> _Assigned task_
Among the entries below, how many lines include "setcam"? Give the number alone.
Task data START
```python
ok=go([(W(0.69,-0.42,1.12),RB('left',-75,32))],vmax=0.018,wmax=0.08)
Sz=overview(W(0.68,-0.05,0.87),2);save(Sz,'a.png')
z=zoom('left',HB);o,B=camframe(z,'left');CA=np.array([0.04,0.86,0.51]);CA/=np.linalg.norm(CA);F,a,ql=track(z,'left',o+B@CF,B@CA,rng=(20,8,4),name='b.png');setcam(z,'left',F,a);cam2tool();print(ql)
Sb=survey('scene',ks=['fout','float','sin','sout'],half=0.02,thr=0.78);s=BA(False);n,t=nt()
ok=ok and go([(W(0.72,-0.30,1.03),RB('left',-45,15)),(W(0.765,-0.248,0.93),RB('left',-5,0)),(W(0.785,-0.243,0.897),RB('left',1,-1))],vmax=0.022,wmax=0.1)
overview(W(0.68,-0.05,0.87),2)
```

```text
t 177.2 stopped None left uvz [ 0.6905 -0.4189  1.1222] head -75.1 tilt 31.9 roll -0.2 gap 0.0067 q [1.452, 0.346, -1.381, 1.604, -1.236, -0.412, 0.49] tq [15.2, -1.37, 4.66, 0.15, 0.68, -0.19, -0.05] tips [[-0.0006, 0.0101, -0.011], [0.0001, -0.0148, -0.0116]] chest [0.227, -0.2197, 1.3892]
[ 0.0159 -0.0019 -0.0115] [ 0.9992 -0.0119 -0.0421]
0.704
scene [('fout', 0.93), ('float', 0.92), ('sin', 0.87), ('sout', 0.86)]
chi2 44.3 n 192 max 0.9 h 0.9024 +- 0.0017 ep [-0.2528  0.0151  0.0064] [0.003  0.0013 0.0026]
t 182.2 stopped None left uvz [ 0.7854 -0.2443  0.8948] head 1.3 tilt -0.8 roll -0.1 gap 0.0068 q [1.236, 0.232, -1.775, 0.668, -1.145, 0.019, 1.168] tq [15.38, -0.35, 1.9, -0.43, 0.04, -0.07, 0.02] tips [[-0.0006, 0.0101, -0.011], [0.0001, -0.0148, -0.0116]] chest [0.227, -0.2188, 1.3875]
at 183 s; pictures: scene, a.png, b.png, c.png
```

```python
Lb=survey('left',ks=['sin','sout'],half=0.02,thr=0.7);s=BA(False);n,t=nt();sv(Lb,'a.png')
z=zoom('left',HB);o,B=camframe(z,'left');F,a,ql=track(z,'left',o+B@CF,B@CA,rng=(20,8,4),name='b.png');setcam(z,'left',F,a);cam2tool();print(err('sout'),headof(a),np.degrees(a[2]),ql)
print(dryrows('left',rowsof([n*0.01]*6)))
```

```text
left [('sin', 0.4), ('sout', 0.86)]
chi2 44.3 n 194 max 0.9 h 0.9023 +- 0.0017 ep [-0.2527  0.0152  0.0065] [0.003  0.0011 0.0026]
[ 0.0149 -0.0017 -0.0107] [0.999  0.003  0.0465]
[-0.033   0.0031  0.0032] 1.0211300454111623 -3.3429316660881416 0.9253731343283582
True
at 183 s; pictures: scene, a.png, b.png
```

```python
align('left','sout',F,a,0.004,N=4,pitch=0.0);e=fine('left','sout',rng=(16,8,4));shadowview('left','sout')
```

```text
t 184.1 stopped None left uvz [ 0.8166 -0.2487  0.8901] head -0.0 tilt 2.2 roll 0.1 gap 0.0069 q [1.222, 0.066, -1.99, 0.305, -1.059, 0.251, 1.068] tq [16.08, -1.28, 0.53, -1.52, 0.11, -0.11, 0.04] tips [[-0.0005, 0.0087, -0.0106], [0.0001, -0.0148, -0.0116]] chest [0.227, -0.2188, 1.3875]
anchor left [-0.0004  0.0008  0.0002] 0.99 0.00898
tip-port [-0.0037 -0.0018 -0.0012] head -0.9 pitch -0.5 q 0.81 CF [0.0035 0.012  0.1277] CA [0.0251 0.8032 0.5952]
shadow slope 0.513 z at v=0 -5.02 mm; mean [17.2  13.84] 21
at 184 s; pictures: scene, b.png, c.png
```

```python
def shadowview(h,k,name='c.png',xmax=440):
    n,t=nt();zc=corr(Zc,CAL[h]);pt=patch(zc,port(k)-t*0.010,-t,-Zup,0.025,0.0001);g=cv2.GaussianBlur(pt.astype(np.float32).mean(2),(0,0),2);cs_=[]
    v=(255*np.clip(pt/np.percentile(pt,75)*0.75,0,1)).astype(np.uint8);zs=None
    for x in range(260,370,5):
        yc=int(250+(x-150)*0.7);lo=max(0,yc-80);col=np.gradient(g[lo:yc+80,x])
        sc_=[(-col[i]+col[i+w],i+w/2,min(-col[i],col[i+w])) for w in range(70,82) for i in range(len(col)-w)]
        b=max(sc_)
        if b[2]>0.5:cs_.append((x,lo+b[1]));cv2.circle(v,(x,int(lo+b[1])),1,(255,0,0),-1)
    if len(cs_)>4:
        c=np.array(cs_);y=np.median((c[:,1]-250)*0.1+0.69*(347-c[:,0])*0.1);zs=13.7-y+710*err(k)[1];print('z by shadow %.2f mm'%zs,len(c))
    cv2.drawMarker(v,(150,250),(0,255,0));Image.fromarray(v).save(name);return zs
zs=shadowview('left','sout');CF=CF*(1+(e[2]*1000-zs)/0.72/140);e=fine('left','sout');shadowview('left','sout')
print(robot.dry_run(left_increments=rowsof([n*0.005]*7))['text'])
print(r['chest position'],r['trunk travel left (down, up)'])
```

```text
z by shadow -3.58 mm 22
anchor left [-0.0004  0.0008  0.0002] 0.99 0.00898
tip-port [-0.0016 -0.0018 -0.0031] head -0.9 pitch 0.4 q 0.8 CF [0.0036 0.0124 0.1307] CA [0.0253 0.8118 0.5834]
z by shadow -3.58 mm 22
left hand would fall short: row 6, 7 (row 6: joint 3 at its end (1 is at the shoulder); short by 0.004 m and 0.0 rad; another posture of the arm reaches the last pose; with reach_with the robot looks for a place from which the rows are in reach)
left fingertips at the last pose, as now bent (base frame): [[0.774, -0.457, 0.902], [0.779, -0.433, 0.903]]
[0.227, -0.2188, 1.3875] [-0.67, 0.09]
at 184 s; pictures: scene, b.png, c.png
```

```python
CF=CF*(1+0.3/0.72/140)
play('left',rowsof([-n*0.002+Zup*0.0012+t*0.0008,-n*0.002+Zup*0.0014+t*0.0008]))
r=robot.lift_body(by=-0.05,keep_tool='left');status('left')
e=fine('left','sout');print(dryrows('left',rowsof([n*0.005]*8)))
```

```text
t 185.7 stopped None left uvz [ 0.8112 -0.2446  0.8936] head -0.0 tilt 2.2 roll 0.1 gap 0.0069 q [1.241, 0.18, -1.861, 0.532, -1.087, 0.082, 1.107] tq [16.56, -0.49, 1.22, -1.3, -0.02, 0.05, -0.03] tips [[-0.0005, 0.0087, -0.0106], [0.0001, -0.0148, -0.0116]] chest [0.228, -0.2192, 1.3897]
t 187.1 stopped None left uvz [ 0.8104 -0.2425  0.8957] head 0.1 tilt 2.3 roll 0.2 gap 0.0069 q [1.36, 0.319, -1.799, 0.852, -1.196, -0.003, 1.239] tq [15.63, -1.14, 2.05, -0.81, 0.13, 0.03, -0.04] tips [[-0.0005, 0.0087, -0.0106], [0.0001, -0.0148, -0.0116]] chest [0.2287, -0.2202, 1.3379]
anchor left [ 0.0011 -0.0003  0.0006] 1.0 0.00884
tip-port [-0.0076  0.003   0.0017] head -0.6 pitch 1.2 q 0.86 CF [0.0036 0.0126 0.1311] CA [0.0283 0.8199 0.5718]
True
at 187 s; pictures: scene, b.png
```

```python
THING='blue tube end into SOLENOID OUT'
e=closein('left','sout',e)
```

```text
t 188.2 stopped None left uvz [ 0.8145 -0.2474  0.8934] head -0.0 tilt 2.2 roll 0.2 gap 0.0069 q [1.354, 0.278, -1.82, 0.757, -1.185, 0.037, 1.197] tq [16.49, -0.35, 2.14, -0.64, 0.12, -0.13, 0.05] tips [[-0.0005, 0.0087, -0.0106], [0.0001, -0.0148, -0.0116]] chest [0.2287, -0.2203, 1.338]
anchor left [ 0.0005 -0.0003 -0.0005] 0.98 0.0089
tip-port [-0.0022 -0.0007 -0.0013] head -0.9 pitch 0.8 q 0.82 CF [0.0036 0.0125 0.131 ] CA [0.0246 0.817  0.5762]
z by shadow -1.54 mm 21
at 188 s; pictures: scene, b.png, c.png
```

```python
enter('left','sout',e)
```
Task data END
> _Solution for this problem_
2